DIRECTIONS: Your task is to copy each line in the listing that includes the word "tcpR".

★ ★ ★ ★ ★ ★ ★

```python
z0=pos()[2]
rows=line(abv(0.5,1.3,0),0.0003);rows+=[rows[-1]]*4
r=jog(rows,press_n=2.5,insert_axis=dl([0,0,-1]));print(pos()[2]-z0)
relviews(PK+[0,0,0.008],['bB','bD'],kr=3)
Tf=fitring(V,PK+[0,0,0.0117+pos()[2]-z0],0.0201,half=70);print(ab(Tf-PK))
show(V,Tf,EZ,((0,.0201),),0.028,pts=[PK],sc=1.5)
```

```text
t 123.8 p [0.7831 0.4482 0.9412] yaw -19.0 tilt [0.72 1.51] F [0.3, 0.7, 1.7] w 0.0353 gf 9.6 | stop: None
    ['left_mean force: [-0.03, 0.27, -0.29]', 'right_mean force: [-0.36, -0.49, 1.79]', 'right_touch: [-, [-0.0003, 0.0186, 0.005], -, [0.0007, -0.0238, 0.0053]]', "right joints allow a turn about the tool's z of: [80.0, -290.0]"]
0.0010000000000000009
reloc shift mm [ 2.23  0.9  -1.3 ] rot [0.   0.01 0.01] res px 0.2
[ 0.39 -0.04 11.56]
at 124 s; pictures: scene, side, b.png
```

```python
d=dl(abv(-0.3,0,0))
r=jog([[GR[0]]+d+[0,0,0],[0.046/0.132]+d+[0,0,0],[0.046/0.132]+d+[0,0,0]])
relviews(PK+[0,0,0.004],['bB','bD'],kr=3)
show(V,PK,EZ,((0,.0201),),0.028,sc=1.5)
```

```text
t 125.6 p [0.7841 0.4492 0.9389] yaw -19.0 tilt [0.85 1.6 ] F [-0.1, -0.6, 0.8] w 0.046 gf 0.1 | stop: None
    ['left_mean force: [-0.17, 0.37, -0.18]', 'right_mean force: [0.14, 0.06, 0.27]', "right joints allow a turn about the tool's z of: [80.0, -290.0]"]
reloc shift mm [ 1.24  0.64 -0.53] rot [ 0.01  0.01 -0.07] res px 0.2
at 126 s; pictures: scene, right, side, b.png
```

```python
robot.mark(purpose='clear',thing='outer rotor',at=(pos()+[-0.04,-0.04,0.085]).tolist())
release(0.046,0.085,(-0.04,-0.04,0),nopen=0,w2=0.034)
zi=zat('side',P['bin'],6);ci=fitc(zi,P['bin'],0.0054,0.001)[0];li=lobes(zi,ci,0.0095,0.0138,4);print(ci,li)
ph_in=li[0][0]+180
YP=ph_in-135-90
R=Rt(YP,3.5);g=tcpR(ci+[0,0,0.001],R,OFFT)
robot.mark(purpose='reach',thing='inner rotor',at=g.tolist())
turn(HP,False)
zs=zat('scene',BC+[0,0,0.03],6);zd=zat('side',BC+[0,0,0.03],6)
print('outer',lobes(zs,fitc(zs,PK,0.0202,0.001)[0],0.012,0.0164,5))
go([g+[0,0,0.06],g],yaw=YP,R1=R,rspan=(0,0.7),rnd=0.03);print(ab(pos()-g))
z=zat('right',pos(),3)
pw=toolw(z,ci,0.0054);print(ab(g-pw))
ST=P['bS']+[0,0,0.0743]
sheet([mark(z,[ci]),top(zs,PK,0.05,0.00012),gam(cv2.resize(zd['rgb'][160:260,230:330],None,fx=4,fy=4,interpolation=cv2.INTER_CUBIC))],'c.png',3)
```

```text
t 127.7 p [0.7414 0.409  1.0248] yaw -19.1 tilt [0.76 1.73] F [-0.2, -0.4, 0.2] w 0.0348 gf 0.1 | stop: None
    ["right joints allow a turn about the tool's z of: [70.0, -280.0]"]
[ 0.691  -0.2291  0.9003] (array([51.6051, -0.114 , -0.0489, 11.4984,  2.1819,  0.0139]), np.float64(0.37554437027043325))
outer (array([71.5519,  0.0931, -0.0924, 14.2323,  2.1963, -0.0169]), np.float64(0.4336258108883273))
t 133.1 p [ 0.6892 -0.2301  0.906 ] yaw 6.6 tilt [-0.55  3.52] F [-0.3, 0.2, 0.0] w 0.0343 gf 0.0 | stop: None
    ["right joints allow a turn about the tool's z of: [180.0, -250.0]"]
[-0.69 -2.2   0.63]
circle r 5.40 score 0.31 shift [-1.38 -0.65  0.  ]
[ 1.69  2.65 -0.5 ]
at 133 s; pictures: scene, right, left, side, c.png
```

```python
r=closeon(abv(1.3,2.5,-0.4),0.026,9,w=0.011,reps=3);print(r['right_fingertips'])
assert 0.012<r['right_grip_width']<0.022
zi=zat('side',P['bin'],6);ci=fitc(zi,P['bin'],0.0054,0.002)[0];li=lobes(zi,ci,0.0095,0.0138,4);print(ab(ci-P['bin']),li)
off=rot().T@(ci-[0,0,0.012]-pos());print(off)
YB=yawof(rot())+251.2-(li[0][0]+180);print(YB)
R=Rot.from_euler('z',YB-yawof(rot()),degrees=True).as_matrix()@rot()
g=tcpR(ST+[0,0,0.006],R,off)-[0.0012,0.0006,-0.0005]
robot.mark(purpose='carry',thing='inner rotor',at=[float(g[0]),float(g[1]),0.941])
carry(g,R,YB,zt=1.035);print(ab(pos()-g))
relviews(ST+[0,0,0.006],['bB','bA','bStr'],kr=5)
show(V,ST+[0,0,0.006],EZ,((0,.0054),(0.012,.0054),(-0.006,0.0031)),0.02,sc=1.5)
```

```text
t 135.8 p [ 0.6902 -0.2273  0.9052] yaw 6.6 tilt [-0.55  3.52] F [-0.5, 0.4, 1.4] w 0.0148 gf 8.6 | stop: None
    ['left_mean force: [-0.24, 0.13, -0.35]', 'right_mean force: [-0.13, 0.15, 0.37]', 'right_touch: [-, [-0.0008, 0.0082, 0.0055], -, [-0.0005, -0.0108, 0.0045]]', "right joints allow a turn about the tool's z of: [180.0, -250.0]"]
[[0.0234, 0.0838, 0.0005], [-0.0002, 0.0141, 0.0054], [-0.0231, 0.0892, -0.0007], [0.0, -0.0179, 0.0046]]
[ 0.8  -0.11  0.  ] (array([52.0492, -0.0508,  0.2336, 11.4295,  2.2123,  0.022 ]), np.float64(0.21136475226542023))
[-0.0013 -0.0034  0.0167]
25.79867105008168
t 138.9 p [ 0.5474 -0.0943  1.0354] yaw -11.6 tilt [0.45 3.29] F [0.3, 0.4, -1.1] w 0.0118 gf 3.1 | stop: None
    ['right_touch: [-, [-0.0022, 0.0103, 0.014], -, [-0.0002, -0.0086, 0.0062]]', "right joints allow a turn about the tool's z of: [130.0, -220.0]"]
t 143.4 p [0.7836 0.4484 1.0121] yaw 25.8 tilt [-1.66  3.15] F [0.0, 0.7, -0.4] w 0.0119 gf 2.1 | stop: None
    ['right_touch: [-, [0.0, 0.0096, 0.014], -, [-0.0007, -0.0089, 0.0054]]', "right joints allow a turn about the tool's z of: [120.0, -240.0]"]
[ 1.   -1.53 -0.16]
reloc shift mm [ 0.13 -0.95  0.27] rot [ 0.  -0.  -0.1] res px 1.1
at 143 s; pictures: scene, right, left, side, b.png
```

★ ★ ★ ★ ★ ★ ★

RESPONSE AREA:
R=Rt(YP,3.5);g=tcpR(ci+[0,0,0.001],R,OFFT)
g=tcpR(ST+[0,0,0.006],R,off)-[0.0012,0.0006,-0.0005]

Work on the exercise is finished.